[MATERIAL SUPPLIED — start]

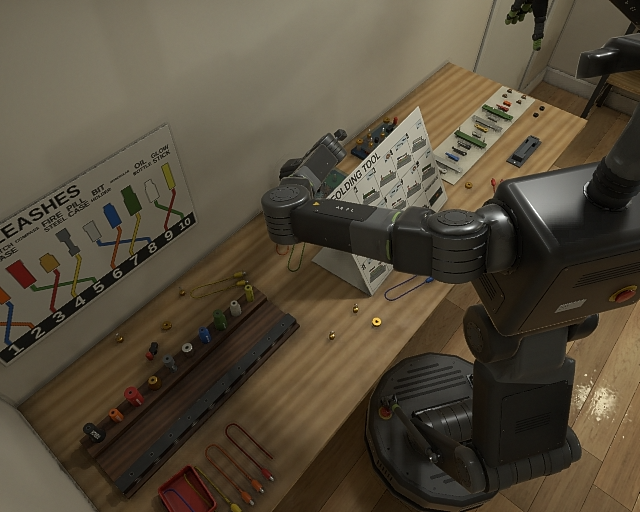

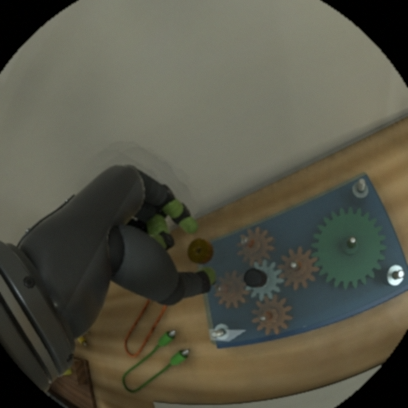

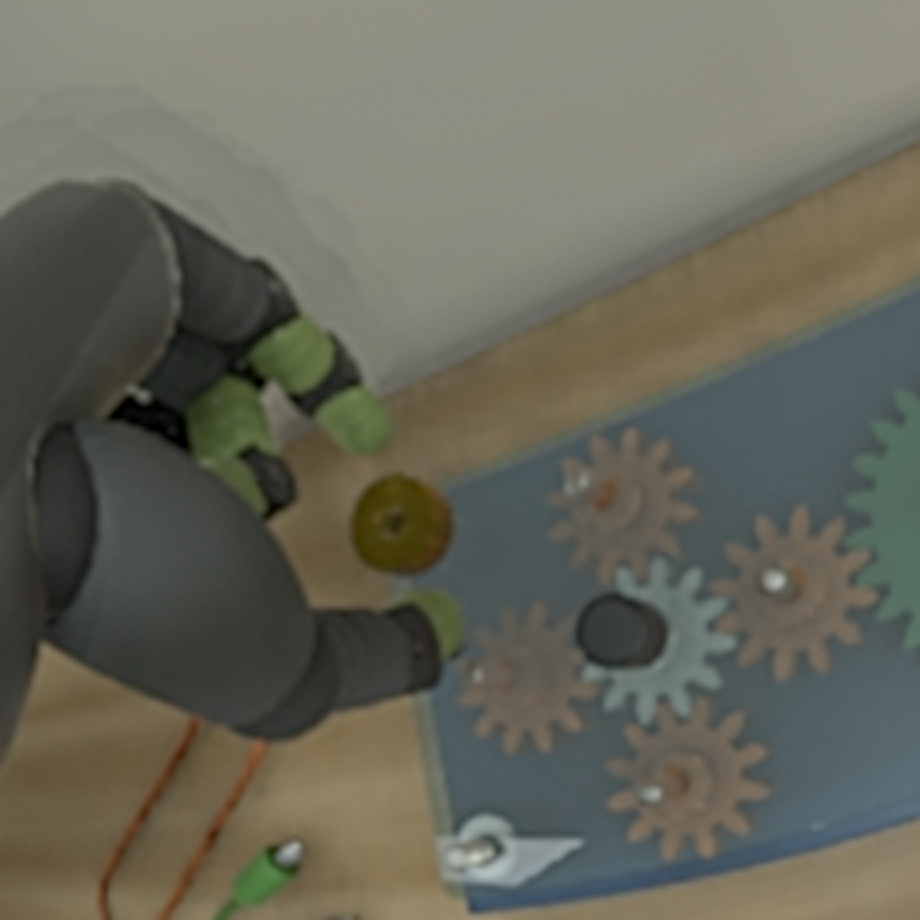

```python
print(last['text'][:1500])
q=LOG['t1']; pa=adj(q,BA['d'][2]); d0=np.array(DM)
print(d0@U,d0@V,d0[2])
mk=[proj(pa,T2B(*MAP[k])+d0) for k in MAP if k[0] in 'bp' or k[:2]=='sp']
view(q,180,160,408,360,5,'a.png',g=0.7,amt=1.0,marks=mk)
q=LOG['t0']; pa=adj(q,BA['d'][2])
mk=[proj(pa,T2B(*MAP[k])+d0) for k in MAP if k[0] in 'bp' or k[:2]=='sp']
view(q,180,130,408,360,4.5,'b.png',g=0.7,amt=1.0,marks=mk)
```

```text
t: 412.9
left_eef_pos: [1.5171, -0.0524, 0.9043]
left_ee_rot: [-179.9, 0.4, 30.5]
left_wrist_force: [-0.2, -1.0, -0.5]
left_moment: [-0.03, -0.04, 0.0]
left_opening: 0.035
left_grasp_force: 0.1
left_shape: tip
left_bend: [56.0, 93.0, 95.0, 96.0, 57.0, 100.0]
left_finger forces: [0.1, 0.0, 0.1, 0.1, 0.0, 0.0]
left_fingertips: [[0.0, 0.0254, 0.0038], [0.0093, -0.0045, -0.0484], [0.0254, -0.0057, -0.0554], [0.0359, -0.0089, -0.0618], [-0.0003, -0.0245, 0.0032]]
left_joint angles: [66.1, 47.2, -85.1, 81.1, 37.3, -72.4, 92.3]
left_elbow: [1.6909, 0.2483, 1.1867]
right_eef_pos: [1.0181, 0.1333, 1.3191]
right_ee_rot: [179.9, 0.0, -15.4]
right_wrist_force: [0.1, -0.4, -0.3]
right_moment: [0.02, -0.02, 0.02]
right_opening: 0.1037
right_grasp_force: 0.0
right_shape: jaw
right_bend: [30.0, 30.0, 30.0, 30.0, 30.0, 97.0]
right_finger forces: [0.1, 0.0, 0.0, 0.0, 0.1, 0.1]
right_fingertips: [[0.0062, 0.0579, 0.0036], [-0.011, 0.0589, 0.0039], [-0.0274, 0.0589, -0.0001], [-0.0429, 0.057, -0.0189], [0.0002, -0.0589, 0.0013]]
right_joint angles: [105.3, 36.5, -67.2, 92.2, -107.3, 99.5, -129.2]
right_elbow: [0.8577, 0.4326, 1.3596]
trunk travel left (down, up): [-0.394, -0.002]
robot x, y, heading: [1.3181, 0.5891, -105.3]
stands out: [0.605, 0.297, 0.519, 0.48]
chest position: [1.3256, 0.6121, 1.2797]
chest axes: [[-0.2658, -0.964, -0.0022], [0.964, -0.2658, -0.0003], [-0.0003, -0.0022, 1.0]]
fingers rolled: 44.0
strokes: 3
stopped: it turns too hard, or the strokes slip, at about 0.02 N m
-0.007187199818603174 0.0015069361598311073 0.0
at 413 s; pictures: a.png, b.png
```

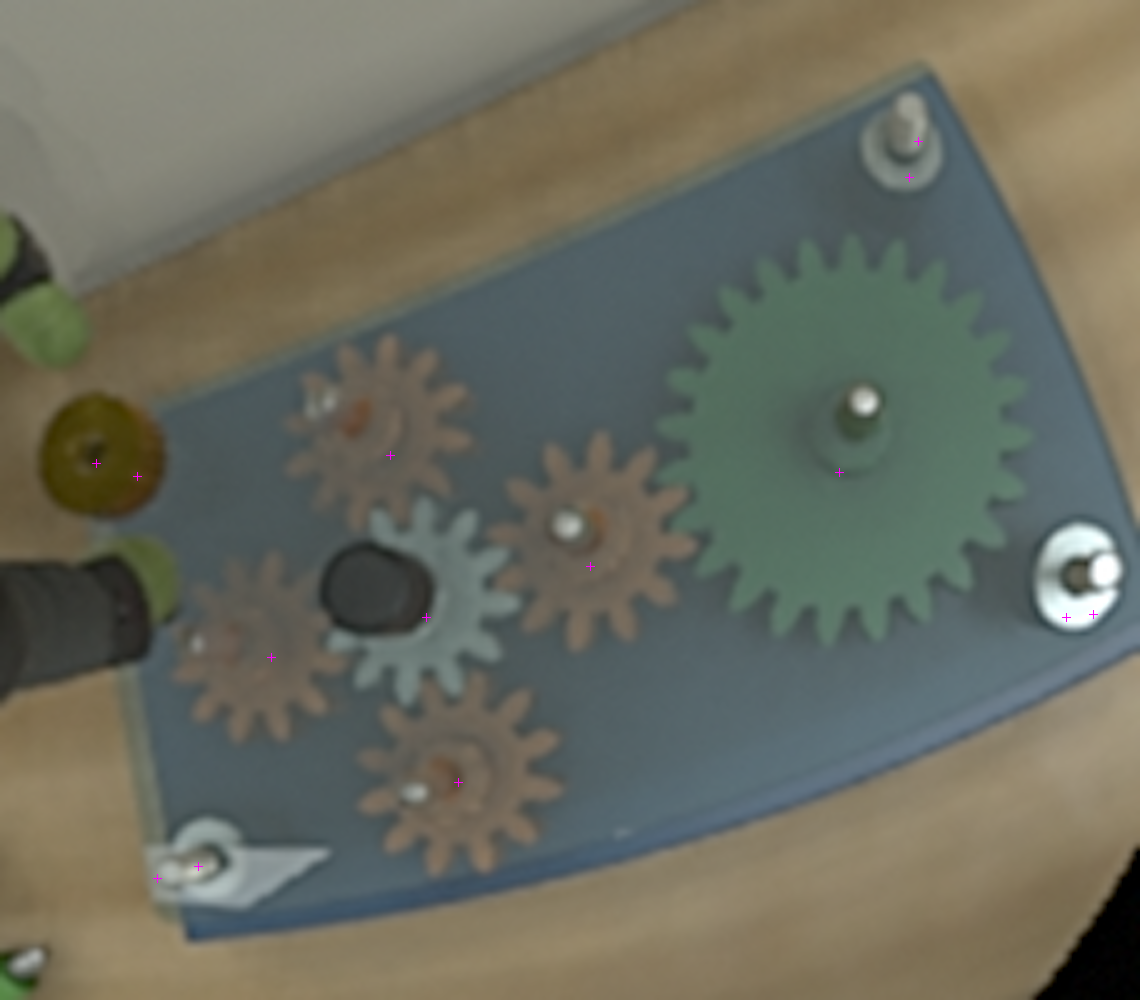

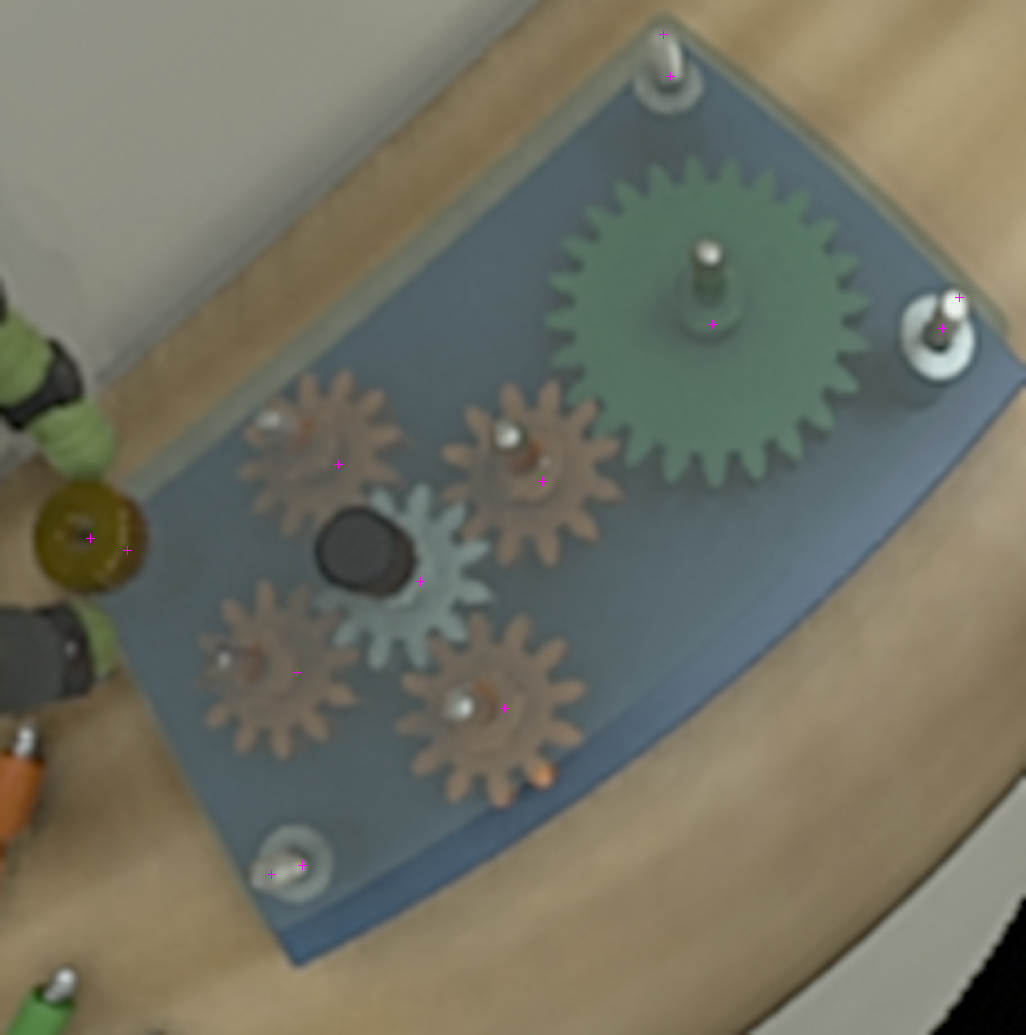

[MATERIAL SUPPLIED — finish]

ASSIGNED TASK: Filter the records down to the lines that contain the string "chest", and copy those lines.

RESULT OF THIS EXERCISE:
chest position: [1.3256, 0.6121, 1.2797]
chest axes: [[-0.2658, -0.964, -0.0022], [0.964, -0.2658, -0.0003], [-0.0003, -0.0022, 1.0]]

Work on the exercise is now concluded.